Tuesday, February 23, 2016

Review: What Was Mine by Helen Klein Ross

Title: What Was Mine
Author: Helen Klein Ross
Published: January 2016, Gallery B0oks
Format: ARC E-copy, 336 pages
Source: Netgalley


Simply told but deeply affecting, in the bestselling tradition of Alice McDermott and Tom Perrotta, this urgent novel unravels the heartrending yet unsentimental tale of a woman who kidnaps a baby in a superstore—and gets away with it for twenty-one years.

Lucy Wakefield is a seemingly ordinary woman who does something extraordinary in a desperate moment: she takes a baby girl from a shopping cart and raises her as her own. It’s a secret she manages to keep for over two decades—from her daughter, the babysitter who helped raise her, family, coworkers, and friends.

When Lucy’s now-grown daughter Mia discovers the devastating truth of her origins, she is overwhelmed by confusion and anger and determines not to speak again to the mother who raised her. She reaches out to her birth mother for a tearful reunion, and Lucy is forced to flee to China to avoid prosecution.

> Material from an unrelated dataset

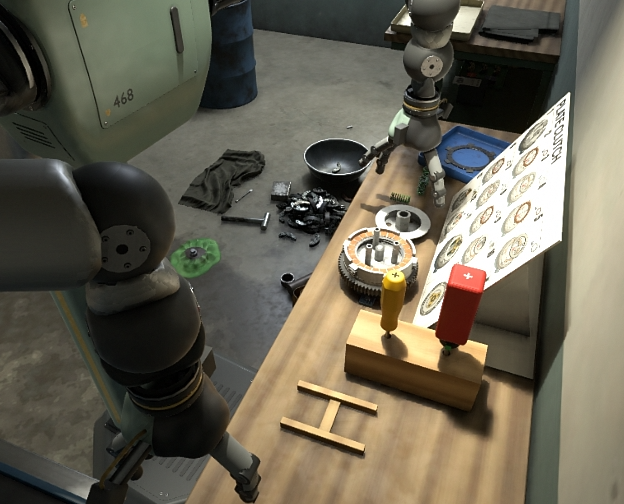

What follows is a ripple effect that alters the lives of many and challenges our understanding of the very meaning of motherhood.

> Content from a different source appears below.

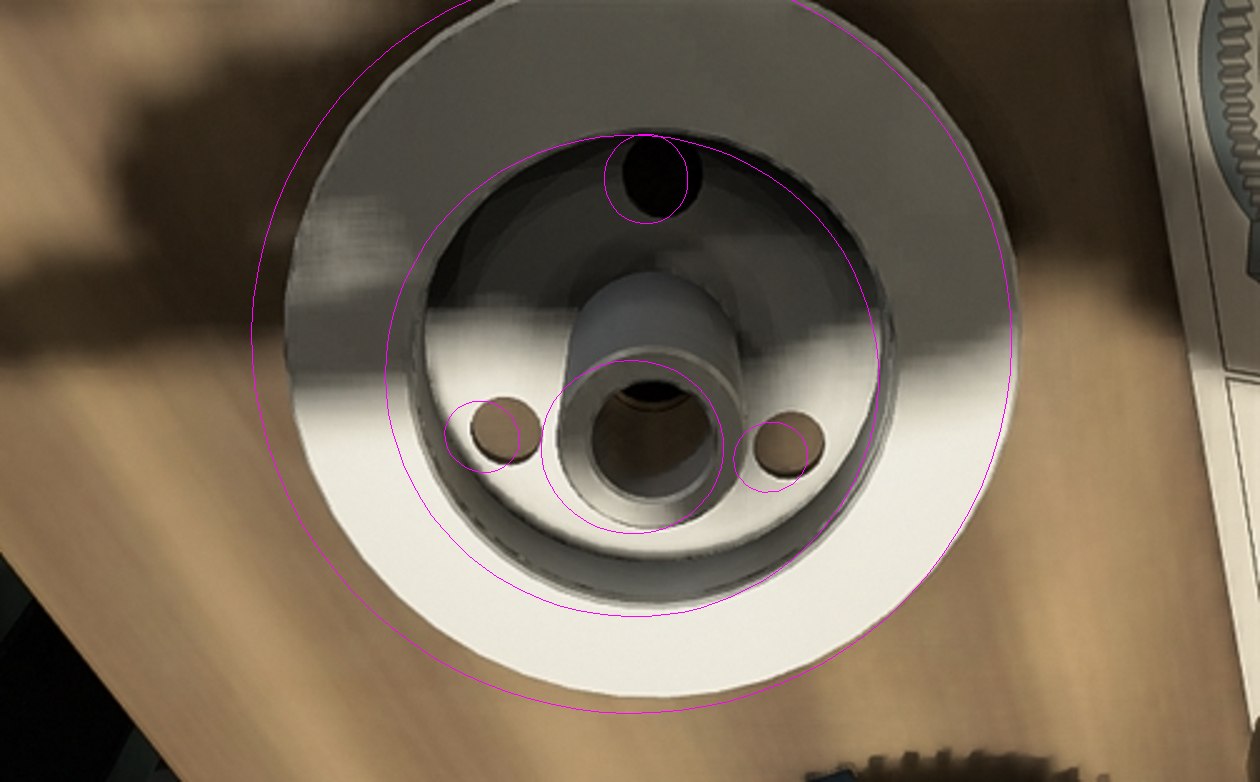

Author Helen Klein Ross, whose work has appeared in The New Yorker, weaves a powerful story of upheaval and resilience told from the alternating perspectives of Lucy, Mia, Mia’s birth mother, and others intimately involved in the kidnapping. What Was Mine is a compelling tale of motherhood and loss, of grief and hope, and the life-shattering effects of a single, irrevocable moment.

My thoughts:  I had seen this book mentioned a few places, saw it on Netgalley and then it was selected as a She Reads 'Winter Selection' - it was destined that I read this book, and oh my goodness, was it ever a book to read. But word of caution - this book will suck you in, take you on a roller-coaster of emotions and leave you not quite sure what to think.

I loved the way this story is told - almost in a circular way. Not only do we get Lucy's point of view, but we also get Marilyn's story and Mia's, as well as some of the others that are affected by this whole ordeal. But mainly it is Lucy, Marilyn and Mia's story. This really helped put everything into perspective and allowed us, the reader, to fully understand each of the characters motivations. I loved that it was told this way. I think this really gave the story it's empathy despite the overall heartbreaking nature of the tale.

Having been through all I've personally been through, I found myself sympathizing immediately with Lucy. I know firsthand the frustration of not getting pregnant the natural way and having to go through rounds of IVF only to have that fail as well. Oh how I hated all those doctor appointments and the shots. So I can fully understand Lucy's state of mind right here...but - and it's a big BUT... I had the support system to move on. We decided enough was enough and to be happy with the life we have. Lucy, not so much! What she did was wrong, and she knows it immediately, but to keep it going...

And then there's Marilyn...she had everything going for her - the child, the marriage, the job, but couldn't seem to balance it and it was all gone in an instant. I did feel sorry for her, but I also didn't. I felt anger towards her. 

Helen Klein Ross takes an unimaginable event and turns it upside-down. This wasn't a premeditated action on Lucy's part but did she perpetuate the lie for 2 decades and then when it finally came out, due to her own fallacy, she was forced to live with the consequences. How do you even start to make amends or do you? 

This is the type of book that will definitely stay with you long after you finish reading that last page. I am so glad I picked this one up and will certainly be keeping an eye out for what comes next from Helen Klein Ross!




What Was Mine by Helen Klein Ross is one of the She Reads "Books of Winter" reading selection picks.
 


Head over to the She Reads website to read reviews and related posts of this book, as well as posts related to the other "Books of Fall" selections.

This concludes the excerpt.